I should also mention that I read Fates and Furies at around the same time, and while in many ways that was better written, I was not as enthralled. What makes Connell and Marianne's story compelling is not that it's a love story for the ages, it's that it represents the kind of relationship we've all had; not in an all-consuming way, but rather in a way that changed us as people, made us grow. Or at least, this is true for me. Normal People works not because it tries to move away from stereotypes, but because it leans into it with enough flair to make you relate to the story. Yes, most everyone's a romantic, and maybe this is why we love love stories. But at the same time, Rooney acknowledges that not all happily ever afters have to end with people ending up together. And that's okay, because our relationships help us grow and change as people. It's also okay because sometimes, life gets in the way of the fairytale. That doesn't necessarily make the relationship a bad thing, or something we shouldn't aspire to.
It also helps that women are infinitely better (in my experience) at writing men (and boys) than men are at writing women (and girls). This especially works in the book's favour because there's a lot of sex in it. Rooney does a stunning job in balancing what is supposed to be mindblowing sex with the intimacy that comes with being with someone you truly love. The tone of the story is very stream of consciousness, often changing between Connell's and Marianne's perspectives. I like stream of consciousness writing in very particular instances, and for the purposes of this story, it works really well. It's almost breathless, as if they actually were talking to one another, and trying to find the right words to say what they mean, how they feel.

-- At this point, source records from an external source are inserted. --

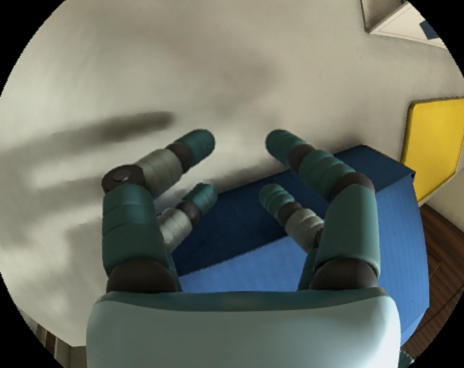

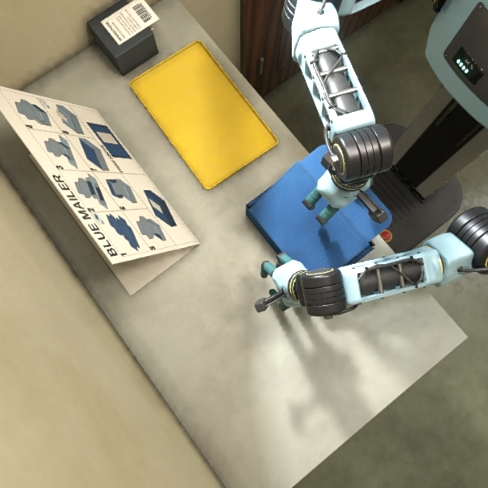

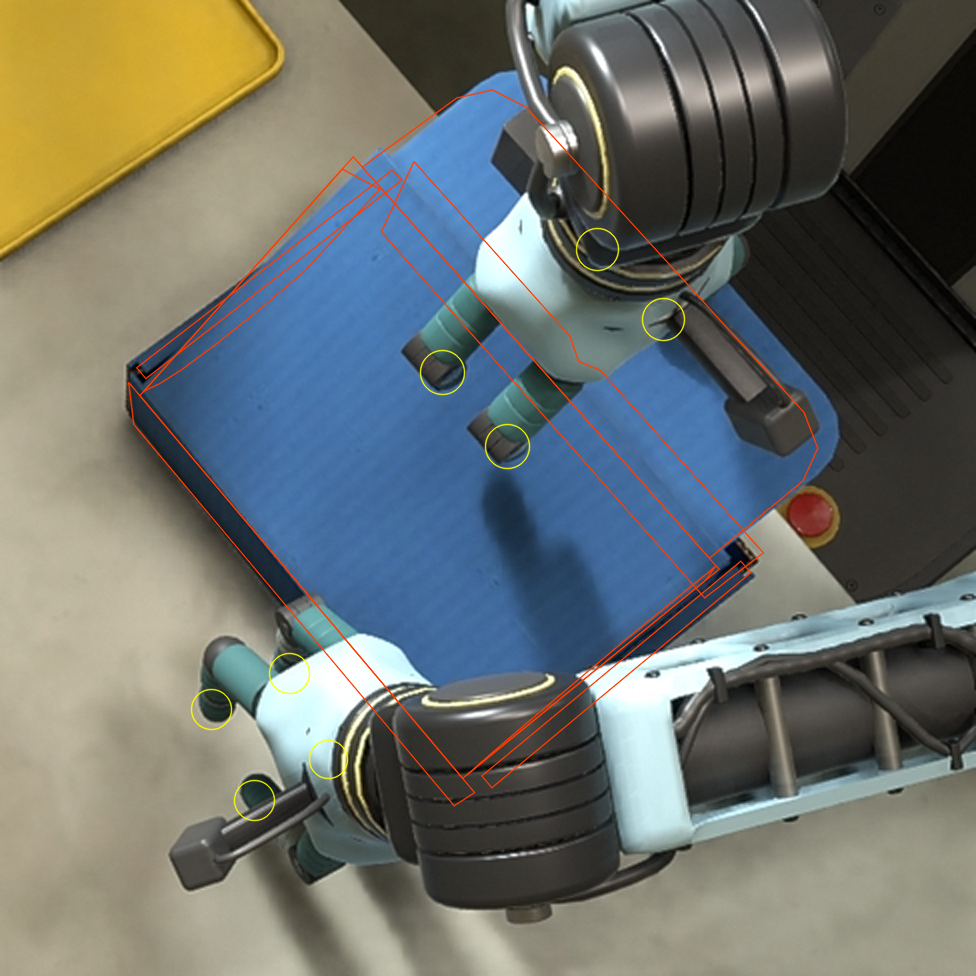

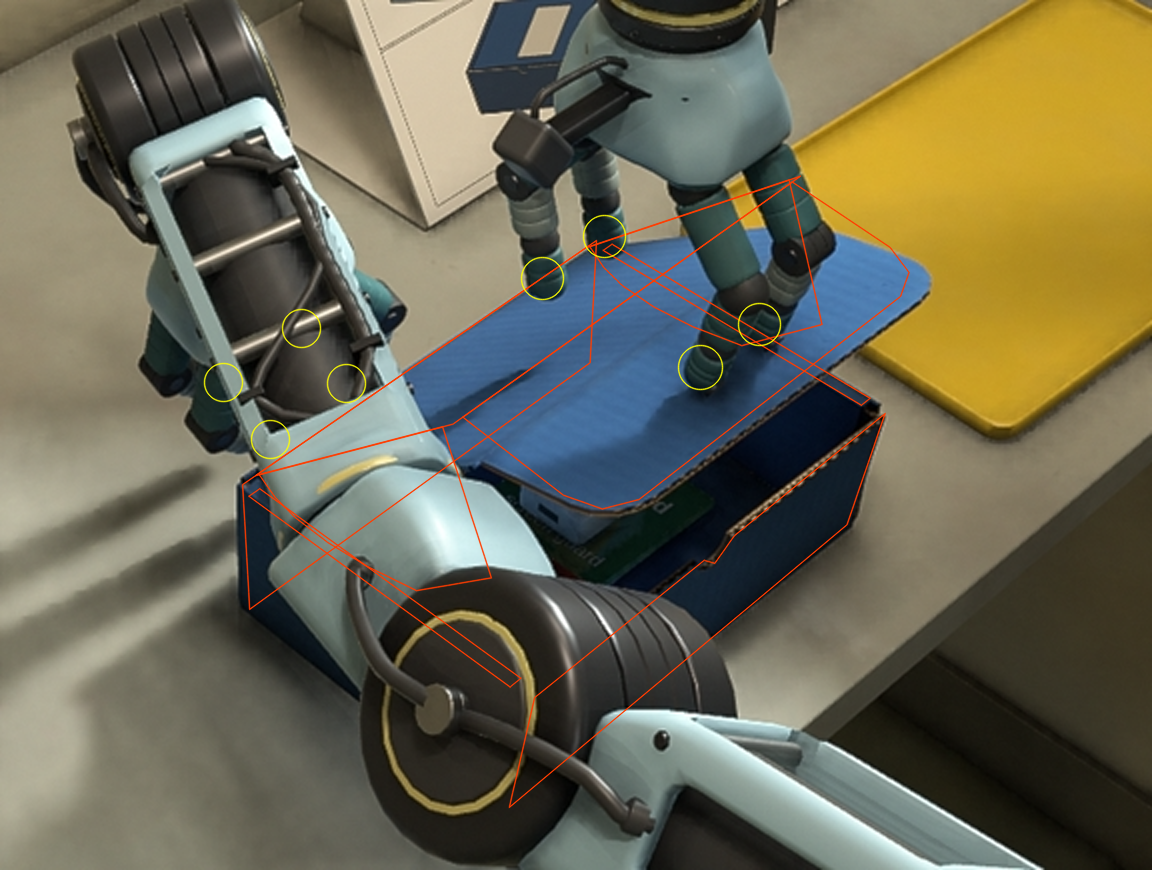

The story is more than an all-consuming love story between a boy and a girl - which has been done to death, really, but I'm always fascinated by writers who can take that formula and make it their own. At the same time, Rooney's political views - her opinions on capitalism, working, and even references to The Golden Notebook bleed into the book in a way that works really well for the story. In many ways, it's a commentary on class, and in more than one way too. Obviously, Marianne is rich, and Connell's mother is decidedly working class. But also, Connell is popular in high school, and Marianne is the outcast. Marianne can afford to not fit in, and Connell has to. An excellent example of this, I think is whenever Connell and Marianne have to talk about money, which they don't really do very much of. I think the subtle ways that it affects their relationship whenever Connell has to ask Marianne for something, has been done expertly. Because, although Marianne is generous to a fault, and especially so with Connell, he never really feels comfortable asking her for anything, fearing what it might mean, and how it may change their relationship.
On the other hand, Connell has, in his own way, complete power over Marianne, because in a world that was almost always cruel to her, he was the first person who wasn't. This veers into toxicity sometimes, but stops short of actually being toxic. Or so, I think. It's absolutely riveting to read about how these two characters who wield so much power over each other, end up assuming the other wants nothing to do with them anymore. In a way, it actually evens out the power dynamic between the two, and maybe that's why they work. It's a lesson on how two perfectly lovely people can make perfectly normal mistakes and hurt each other along the way, because that's what we do, in real life. Most of us, at least. I think Normal People, for all of Marianne's commentary about not being normal, is the most normal love story I've read in a long time.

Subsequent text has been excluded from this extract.